📈 Business & Markets

The Great Alcohol Battle

Monday, Jan 10, 2022

Image: Modified from the WSJ

Beer has long been the undisputed booze king of America. But over the past two decades, that dominance has been dwindling – and now it’s on the precipice of losing its crown.

🤔 What’s going on?... Since 2000, the inroads made by liquor makers have been mostly driven by young drinkers preoccupied with their waistlines and thirsty for new flavors, the WSJ reports. And the pandemic has only accelerated this trend.

  • In 2020, distillers reported their best sales in four decades while beer sales dropped.

🍻 But there is a bright spot for the beer industry… Almost all hard seltzers sold are technically malt-based (White Claw) or sugar-based (Truly) beverages, so for reporting purposes they’re considered part of the beer industry.

  • They’re also part of the ready-to-drink (RTD) category, which grew by ~60% last year and is set to become the second-largest beverage alcohol category in the US.
  • Its jump has been driven by hard seltzer sales, which experienced triple-digit growth from 2018-2020. They currently account for more than half of all sales in the category.

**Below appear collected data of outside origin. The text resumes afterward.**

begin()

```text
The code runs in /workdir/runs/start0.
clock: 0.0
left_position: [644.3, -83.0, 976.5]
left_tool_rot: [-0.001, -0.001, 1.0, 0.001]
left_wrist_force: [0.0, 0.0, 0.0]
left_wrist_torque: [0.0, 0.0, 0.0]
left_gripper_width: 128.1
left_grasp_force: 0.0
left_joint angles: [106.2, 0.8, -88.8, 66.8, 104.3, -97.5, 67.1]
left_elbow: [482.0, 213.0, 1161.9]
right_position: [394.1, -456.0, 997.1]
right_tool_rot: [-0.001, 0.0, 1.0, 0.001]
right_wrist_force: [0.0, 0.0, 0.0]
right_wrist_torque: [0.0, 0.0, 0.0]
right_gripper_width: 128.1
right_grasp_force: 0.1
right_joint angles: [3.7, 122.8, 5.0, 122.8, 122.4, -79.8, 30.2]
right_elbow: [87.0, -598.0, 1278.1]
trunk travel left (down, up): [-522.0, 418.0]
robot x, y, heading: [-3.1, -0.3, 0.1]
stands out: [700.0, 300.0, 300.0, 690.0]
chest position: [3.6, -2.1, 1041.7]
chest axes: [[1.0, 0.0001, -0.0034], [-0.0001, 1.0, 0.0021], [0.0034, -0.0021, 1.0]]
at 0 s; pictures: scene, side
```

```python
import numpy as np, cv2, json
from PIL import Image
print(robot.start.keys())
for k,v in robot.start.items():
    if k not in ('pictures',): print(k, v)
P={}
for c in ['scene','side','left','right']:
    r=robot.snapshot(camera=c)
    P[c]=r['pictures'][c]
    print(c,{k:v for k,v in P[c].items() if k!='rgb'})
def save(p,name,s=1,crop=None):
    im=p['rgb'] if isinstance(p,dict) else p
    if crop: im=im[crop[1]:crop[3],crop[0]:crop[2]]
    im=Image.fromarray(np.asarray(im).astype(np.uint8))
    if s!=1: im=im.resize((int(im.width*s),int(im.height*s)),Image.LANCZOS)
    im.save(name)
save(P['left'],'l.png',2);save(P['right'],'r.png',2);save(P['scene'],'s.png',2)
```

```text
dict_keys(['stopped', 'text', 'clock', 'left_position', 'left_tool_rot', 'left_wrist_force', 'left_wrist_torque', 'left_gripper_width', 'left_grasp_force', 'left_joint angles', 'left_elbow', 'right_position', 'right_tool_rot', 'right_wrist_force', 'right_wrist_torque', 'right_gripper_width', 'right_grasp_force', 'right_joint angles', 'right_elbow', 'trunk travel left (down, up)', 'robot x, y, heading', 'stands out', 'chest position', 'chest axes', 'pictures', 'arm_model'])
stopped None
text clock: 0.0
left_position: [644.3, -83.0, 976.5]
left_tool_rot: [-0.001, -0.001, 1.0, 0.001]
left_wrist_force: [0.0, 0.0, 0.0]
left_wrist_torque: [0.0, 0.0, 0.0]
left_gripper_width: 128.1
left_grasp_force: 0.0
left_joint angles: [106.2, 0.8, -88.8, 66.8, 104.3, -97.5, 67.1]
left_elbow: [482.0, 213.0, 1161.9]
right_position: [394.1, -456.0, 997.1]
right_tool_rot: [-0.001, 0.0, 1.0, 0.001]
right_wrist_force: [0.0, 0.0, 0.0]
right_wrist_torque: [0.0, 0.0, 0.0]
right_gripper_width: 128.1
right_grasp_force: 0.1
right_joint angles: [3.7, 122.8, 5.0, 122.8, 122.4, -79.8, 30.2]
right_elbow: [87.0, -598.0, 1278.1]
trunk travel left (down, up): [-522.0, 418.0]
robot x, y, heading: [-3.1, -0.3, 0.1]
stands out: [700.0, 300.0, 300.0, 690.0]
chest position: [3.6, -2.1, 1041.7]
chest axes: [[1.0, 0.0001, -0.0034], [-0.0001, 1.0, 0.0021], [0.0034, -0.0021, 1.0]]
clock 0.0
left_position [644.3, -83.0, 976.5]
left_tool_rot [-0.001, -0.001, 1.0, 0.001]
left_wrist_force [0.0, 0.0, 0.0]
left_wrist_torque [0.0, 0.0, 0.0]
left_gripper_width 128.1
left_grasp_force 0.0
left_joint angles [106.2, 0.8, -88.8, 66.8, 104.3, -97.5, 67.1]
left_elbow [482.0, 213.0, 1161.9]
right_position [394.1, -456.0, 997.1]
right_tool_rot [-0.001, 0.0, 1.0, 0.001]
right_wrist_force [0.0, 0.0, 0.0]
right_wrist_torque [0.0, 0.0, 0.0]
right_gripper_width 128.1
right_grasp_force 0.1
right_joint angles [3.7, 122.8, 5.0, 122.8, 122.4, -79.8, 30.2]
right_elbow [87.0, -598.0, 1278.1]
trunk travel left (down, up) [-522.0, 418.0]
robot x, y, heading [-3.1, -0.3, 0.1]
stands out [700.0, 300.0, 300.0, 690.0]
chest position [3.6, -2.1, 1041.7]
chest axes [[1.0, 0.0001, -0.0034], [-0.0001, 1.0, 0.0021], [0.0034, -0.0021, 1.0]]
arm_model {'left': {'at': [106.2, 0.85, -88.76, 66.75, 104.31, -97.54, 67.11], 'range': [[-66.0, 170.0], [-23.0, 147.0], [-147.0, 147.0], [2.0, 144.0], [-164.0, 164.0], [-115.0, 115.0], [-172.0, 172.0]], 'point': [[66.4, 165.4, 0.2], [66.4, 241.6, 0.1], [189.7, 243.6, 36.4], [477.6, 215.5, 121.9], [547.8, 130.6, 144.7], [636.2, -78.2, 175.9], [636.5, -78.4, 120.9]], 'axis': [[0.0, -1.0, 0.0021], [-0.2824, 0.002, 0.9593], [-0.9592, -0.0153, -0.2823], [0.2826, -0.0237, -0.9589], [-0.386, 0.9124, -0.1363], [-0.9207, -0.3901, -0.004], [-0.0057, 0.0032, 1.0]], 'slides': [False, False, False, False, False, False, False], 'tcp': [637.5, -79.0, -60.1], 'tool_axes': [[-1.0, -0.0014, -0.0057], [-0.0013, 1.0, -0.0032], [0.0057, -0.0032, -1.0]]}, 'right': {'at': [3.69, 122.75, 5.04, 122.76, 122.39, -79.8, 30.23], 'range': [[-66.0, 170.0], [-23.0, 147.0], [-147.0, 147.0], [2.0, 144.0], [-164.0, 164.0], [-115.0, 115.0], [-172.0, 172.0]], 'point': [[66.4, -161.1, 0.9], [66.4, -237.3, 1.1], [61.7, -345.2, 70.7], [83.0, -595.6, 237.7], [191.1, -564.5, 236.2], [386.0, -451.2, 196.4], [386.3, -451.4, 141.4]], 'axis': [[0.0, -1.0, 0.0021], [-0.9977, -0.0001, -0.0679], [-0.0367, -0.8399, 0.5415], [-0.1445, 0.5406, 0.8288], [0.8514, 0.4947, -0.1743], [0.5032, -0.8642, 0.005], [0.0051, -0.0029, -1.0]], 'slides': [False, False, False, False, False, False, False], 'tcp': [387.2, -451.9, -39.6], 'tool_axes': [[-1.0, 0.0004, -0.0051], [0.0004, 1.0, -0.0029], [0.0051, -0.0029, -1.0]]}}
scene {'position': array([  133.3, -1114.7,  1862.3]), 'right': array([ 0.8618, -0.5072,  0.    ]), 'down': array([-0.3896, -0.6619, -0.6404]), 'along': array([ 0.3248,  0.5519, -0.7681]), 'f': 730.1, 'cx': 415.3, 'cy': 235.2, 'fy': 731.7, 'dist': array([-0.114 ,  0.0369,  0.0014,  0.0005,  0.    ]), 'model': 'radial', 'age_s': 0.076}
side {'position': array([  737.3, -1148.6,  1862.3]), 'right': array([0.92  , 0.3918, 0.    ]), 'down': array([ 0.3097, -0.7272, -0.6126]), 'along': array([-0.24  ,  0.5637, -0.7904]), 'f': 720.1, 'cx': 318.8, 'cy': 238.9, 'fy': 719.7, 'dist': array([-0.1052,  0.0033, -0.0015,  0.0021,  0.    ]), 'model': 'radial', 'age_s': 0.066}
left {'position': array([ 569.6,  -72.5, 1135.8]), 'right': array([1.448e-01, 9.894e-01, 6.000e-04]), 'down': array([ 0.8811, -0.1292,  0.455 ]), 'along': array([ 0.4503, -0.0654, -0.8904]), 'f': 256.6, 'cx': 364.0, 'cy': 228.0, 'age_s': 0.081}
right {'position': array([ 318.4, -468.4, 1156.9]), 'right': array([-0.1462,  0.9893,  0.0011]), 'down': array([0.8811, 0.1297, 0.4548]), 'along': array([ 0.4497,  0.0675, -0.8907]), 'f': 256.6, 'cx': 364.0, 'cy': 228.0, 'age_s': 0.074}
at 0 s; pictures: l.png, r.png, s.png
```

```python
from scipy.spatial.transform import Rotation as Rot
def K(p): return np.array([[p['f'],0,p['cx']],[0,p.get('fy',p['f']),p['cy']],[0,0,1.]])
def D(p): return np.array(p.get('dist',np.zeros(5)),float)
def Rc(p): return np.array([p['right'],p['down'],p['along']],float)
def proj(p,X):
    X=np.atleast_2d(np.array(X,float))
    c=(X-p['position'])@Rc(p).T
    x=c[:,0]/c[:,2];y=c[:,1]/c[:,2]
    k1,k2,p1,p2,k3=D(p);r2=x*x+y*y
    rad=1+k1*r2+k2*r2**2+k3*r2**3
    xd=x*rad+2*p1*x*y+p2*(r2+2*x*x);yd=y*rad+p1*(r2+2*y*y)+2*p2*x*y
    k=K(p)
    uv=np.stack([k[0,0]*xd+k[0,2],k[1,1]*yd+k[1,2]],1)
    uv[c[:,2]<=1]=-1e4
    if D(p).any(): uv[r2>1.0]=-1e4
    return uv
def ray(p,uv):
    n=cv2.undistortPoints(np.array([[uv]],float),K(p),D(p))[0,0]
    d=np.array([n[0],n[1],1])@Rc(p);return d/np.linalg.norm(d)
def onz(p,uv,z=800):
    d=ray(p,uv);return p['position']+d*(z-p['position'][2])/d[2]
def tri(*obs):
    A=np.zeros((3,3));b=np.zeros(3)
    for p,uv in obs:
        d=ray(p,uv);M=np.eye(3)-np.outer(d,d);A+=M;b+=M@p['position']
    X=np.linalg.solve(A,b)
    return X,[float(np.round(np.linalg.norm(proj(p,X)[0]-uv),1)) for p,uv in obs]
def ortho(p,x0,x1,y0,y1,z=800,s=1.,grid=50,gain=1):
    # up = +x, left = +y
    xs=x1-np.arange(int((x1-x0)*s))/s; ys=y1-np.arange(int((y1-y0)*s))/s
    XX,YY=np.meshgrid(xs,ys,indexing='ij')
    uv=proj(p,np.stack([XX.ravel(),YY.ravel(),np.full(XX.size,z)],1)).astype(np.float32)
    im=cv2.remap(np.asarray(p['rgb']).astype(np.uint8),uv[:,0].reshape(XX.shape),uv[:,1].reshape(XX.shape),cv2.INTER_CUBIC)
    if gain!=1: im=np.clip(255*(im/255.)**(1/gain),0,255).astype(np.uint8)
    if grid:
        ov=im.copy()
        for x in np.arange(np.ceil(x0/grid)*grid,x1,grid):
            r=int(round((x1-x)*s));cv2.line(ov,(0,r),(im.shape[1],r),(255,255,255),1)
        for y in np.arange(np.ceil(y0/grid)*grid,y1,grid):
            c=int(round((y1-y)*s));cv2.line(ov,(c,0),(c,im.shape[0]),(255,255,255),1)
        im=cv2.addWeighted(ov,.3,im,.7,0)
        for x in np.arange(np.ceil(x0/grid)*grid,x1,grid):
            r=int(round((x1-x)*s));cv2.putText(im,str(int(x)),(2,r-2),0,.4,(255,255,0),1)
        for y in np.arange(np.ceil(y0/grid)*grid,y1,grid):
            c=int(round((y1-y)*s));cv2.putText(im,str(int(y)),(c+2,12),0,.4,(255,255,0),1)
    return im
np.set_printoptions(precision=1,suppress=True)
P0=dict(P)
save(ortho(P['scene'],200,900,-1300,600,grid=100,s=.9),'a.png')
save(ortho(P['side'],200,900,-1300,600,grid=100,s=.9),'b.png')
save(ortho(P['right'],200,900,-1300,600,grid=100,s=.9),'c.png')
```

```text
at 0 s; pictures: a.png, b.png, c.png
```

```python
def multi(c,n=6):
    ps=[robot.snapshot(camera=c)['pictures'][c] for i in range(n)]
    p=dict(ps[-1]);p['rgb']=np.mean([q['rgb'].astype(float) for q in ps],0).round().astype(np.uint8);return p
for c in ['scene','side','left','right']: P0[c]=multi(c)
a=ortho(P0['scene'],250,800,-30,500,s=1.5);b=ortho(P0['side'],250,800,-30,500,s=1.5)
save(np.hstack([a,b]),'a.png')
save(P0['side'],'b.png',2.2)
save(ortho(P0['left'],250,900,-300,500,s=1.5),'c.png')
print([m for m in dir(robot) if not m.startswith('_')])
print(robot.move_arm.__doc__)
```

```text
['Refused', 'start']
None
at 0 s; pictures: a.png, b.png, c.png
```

☝️ Although… The liquor industry is also making RTD inroads, with products like hard kombuchas and canned cocktails gaining traction and bagging large investments

  • Industry tracker IWSR estimates that US volumes of spirit-based premixed drinks grew 53% last year, double the rate of malt-based hard seltzers.

📊 Looking ahead… Distillers are mounting various state lobbying campaigns to cut taxes and expand distribution of canned cocktails (liquor is taxed much higher than beer). Michigan and Nebraska have already reduced taxes on canned cocktails, and lawmakers have proposed bills to reduce taxes on canned cocktails in five other states.

Brewers expect more to follow, and are launching a coordinated lobbying campaign in opposition thanks to an industry rallying letter sent out in April by Jim Koch, the founder of Sam Adams maker Boston Beer Company.

  • “If they succeed in changing state regulations,” Koch wrote, “the beer industry, brewers and wholesalers alike, would face virtually permanent declines in volume, revenue, and profits while liquor volume and profits would soar.”